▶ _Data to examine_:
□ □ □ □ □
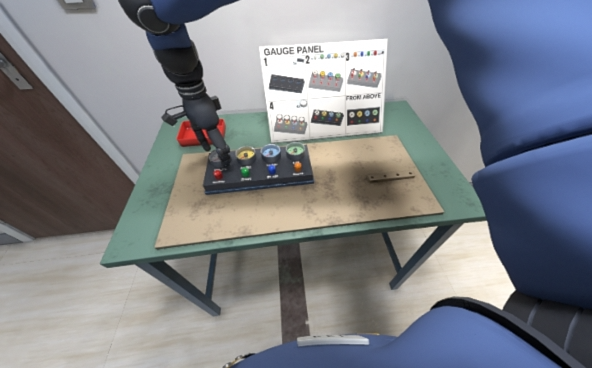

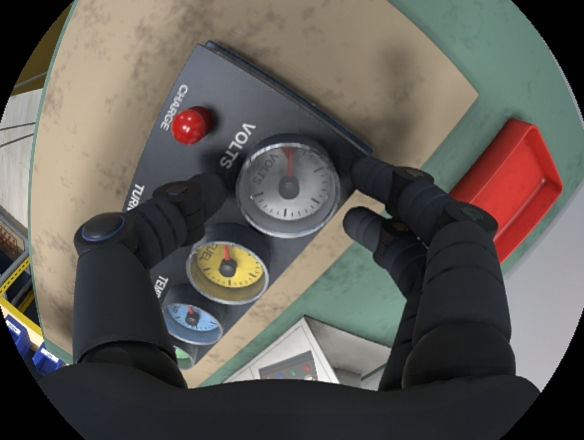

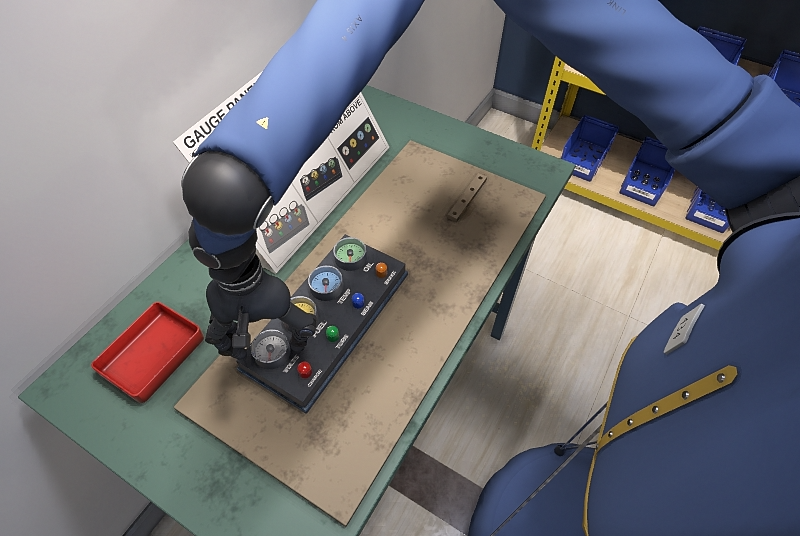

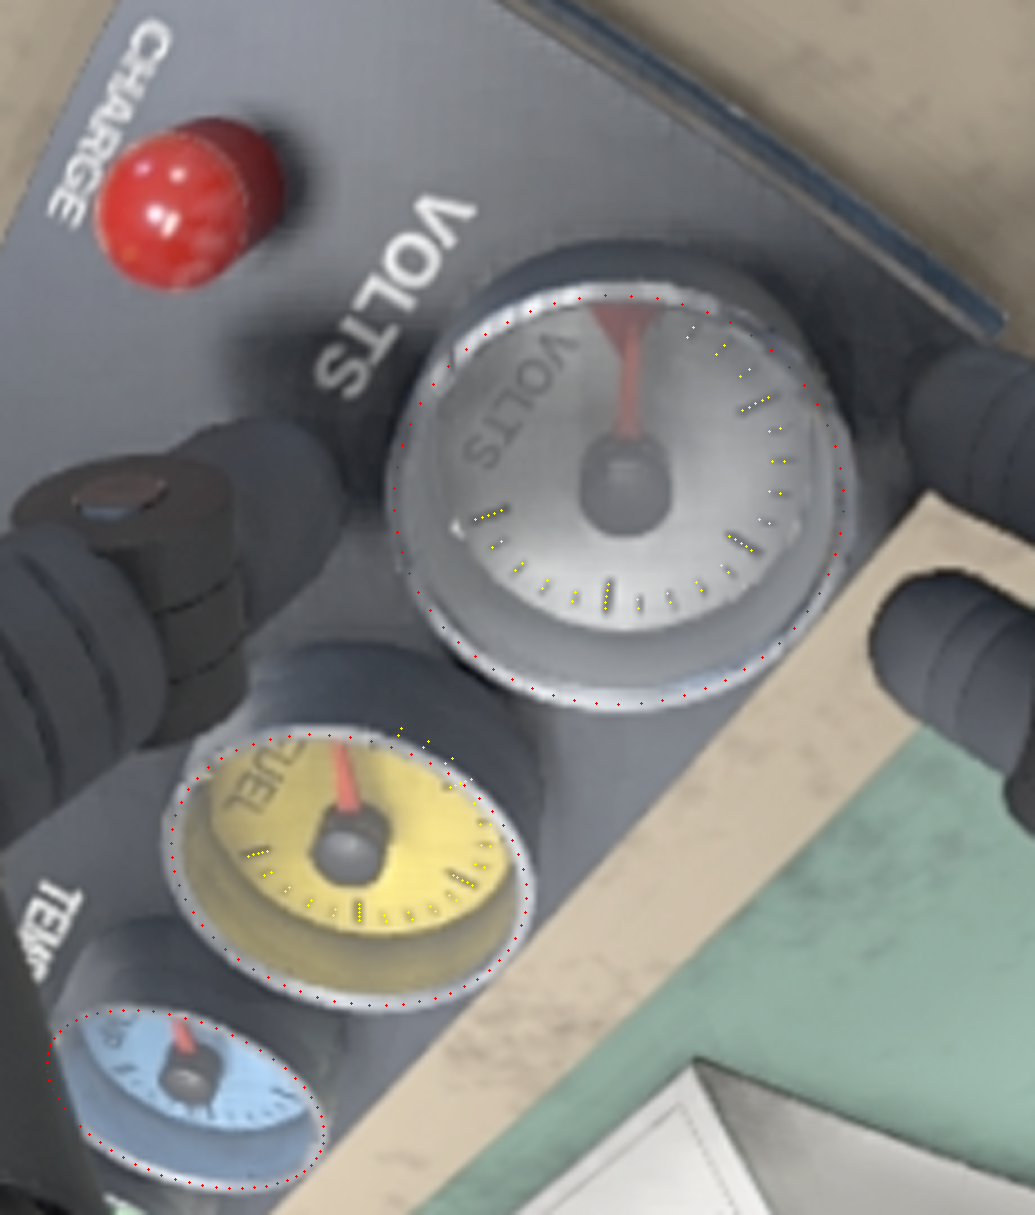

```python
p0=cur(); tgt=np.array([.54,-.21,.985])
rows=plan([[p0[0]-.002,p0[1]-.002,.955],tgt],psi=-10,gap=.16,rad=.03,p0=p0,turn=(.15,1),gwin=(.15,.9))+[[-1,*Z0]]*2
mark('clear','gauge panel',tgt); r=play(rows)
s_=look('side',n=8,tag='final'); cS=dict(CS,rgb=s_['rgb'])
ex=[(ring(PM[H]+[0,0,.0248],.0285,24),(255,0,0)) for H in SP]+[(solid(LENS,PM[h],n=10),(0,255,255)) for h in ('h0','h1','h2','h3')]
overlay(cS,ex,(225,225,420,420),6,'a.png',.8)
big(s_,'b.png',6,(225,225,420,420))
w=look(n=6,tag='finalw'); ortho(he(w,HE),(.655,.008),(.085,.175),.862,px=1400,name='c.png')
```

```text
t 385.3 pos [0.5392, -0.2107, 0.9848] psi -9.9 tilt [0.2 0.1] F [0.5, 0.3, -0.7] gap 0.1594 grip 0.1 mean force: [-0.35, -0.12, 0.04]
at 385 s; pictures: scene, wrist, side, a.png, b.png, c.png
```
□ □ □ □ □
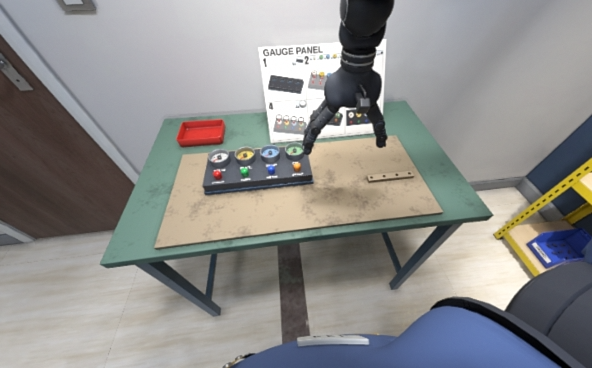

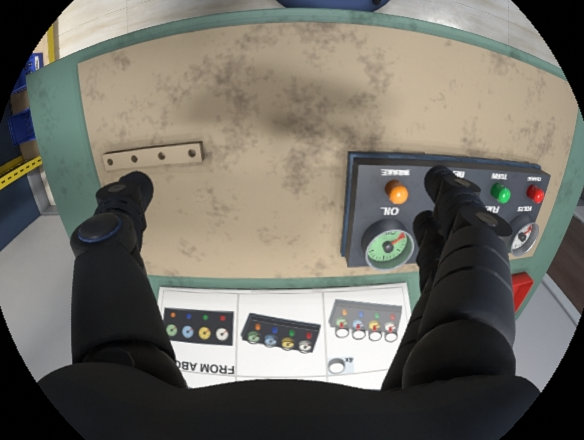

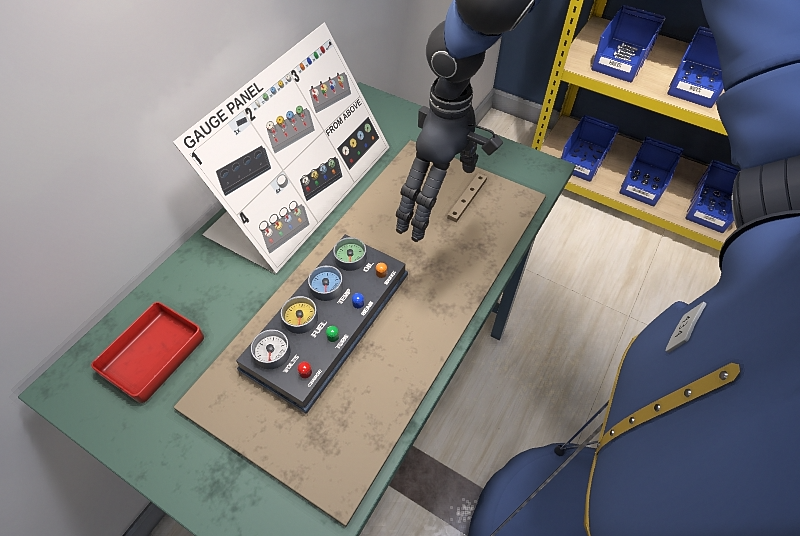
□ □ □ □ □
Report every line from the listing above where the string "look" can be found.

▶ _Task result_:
s_=look('side',n=8,tag='final'); cS=dict(CS,rgb=s_['rgb'])
w=look(n=6,tag='finalw'); ortho(he(w,HE),(.655,.008),(.085,.175),.862,px=1400,name='c.png')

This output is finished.